Thursday, December 14, 2006

And So This is Christmas...

In October 1971, John Lennon wrote and recorded (with Yoko Ono, the Plastic Ono Band, and the Harlem Community Choir) "Happy Xmas (War Is Over)", which is perhaps the best modern Christmas song. The secondary refrain of the song features the phrase, "War is over if you want it", a phrase most people of my generation didn't fully appreciate until recent years.

The song begins with the now classic phrase, "And so this is Christmas, and what have you done?"

Christmas is, among other things, an opportunity to review our lives and our ministries in the waning year, and to evaluate how faithful and effective we have been. It's an opportunity to celebrate the successes...whether strong spiritual growth, increased worship attendance, or facility improvements (all of which Jefferson church can celebrate this year).

It's also an opportunity to be honest about the imperative Jesus gave to us. That imperative is often summed up by many in Matthew 28:16-20, a wonderful passage which, frankly, needs to be "fleshed out" a bit in order to fully graps its meaning.

For me, this is where Matthew 25:31-46 comes into play. How do we make disciples? It's the mission of the Church, after all, and rightly so. How do we do it? What does it mean to make disciples?

Jesus tells us in Matthew 25.
"Truly, I say to you,
as you did it to one of the least of these my brethren,
you did it to me."

Faithfully making disciples (which is synonomous with faithfully being disciples) means, in some way, serving those to whom Jesus referred as "the least of these".

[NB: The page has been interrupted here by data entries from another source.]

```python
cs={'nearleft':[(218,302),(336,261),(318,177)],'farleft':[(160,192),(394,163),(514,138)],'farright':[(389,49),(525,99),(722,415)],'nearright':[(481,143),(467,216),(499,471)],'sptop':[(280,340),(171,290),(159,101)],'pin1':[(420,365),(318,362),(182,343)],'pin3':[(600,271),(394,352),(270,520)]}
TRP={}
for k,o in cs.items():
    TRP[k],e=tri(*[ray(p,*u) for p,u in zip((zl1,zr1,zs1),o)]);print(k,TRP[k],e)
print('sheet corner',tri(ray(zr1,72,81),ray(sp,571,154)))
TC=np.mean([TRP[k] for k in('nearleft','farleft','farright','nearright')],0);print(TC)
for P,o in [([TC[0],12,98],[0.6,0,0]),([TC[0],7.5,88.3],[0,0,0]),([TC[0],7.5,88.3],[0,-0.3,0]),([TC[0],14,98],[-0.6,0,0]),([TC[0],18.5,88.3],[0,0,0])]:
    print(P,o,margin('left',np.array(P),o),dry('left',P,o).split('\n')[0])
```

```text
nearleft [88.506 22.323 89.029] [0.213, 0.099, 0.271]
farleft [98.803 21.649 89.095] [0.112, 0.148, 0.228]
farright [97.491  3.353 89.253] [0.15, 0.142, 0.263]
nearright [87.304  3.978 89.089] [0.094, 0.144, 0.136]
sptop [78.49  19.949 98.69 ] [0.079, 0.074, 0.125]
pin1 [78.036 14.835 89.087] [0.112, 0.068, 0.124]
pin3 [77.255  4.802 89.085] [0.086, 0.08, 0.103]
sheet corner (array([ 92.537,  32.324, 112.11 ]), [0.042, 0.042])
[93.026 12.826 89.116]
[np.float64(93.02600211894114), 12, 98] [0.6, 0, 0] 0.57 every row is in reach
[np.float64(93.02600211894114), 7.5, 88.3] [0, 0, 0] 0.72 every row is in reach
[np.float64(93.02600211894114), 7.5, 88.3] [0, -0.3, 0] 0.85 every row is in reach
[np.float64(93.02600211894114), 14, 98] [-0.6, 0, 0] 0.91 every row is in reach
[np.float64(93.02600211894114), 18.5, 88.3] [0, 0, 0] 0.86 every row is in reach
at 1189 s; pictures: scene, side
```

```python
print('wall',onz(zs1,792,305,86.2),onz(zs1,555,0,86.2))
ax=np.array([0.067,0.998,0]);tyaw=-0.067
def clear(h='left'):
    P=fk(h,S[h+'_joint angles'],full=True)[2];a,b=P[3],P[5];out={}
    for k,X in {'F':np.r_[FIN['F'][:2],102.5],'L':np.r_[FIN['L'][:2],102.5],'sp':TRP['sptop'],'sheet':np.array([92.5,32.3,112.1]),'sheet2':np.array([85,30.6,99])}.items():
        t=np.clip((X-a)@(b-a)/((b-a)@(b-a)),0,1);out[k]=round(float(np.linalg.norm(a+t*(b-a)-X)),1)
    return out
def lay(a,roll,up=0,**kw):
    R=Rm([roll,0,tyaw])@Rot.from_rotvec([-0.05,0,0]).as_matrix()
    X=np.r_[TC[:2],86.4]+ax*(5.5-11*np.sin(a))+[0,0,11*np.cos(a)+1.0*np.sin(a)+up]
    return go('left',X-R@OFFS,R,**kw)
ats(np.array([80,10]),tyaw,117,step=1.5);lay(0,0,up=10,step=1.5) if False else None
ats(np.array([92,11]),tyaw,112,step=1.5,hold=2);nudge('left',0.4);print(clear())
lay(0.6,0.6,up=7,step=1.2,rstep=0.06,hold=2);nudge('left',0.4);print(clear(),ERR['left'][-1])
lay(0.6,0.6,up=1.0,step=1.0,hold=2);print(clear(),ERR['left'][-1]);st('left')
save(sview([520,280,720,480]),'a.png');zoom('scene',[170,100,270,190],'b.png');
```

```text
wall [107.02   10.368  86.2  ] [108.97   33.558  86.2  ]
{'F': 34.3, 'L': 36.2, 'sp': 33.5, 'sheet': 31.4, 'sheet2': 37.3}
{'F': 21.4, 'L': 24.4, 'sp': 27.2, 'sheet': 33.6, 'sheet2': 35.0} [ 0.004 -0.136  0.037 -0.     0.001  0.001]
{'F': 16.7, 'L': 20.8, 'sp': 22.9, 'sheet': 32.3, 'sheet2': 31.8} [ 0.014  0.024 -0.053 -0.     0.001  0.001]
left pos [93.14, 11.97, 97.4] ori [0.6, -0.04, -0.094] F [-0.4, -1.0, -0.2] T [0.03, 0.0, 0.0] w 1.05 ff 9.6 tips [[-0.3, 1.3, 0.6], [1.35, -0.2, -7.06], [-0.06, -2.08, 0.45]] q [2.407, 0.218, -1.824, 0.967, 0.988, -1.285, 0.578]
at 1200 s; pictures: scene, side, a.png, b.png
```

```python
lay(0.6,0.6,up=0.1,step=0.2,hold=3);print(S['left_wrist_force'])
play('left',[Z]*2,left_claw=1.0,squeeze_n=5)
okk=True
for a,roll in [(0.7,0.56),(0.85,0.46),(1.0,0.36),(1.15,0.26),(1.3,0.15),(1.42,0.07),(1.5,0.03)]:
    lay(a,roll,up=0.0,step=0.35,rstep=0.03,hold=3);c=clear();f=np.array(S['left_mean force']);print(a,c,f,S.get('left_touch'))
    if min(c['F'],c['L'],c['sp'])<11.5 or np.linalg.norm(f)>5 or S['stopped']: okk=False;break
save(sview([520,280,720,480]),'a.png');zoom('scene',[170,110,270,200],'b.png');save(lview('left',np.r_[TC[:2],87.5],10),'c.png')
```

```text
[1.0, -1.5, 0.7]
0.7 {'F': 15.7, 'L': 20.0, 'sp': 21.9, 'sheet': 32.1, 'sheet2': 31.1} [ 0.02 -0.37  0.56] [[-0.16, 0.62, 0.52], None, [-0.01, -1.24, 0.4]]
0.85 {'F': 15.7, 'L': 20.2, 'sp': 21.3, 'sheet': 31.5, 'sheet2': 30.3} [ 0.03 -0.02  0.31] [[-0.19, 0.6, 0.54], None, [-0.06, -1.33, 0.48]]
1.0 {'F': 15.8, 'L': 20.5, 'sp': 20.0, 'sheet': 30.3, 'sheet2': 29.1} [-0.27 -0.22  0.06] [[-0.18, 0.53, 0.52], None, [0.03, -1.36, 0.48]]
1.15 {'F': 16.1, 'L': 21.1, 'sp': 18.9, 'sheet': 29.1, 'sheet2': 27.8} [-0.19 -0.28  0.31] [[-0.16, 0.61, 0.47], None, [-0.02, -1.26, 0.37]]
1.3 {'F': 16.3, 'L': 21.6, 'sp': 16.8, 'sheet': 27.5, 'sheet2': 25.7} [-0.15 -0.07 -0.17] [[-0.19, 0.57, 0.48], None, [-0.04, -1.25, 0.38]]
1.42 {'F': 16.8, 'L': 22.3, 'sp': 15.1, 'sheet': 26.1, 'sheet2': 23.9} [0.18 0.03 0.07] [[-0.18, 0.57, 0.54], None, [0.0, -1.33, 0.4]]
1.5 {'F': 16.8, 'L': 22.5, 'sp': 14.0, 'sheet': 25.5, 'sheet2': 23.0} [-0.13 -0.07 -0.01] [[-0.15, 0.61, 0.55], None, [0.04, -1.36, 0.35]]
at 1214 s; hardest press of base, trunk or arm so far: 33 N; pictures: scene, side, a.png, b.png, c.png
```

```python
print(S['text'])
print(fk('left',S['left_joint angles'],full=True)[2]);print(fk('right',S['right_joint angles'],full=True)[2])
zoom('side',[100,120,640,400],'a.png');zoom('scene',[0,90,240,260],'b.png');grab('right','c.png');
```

Who are "the least of these"? According to Jesus in Matthew 25, these are folks who are are hungry, who are thirsty, who need clothed, who are strangers and outcasts, who are in prison, who are poor. What are we doing for "the least of these"?

It seems to me that if we are not doing enough to meet their needs, which communicates to them the love God has for them, then we are failures. In the big picture...the "Kingdom picture"...it simply doesn't matter if strong spiritual growth, increased worship attendance, or facility improvements are present. These things don't matter to God; what matters is how we have communicated the love of God to "the least of these", because Jesus relates not to the affluent or the comfortable (as Matthew 25 makes clear), but to the outcast, the poor, the disinherited (to borrow Howard Thurman's wonderful terminology).

If we fail? Jesus says we get "eternal punishment". If we are faithful? "Eternal life". In fact, Jesus is pretty clear on this point, and doesn't leave us very much wiggle room. It's not just a matter of not doing evil; it's also a matter of actively doing good.

As commentators Ralph Earle and Walter Wessel state, "The judgment of the righteous is based not on an intellectual faith but on a faith that demands loving action toward others." Let me risk heresy: it may well be that despite our traditional evangelical appeals to salvation by grace through faith, that how faithful we are in serving "the least of these" determines our eternal destiny, at least in part.

I get so tired of American materialism, which absolutely infects the Church, especially in white suburbia (I don't know who coined the phrase "affluenza", but it's spot on correct). It infects the Church Universal, the United Methodist Church and Western PA Conference (I'm still waiting for that new church start in downtown Pittsburgh or rural Appalachia, as opposed to a wealthy white suburb...). We are just too comfortable.

I am tired of Charge Conference forms and statistical reports which ask for terribly mundane and ultimately meaningless details such as the amount congregations collected in loose change offering. That's silly. Even recording the number of people in Sunday School is ultimately pointless (with all due respect to my well-meaning colleagues who value that sort of information). What we should be held accountable for...particularly those of us in affluent suburbia..is the number of hungry people we fed...the number of children who recieved winter clothing...the number of inmates we visited at the county prison or the regional hospital or the local personal care home...and what we did to stand with those who suffer from racism, AIDS, or hate.

The Church has misplaced its priorities, and the world is suffering for it. May God have mercy upon us.

Thankfully, in this season of new life, miracles can still happen. Led by the Spirit, we can reclaim the mission, and begin to take Matthew 25 seriously. We can know penitence, forgiveness, and second chances...or third...or fourth. It's not too late to seek faithfulness. It's not too late for us to "comfort the afflicted and afflict the comfortable" (as was said about Eleanor Roosevelt).

"And So This is Christmas, and what have we done?" John Lennon sang in 1971. May we search our hearts this holiday season and promise our Lord that at Christmas 2007, we will have a more faithful answer to that question.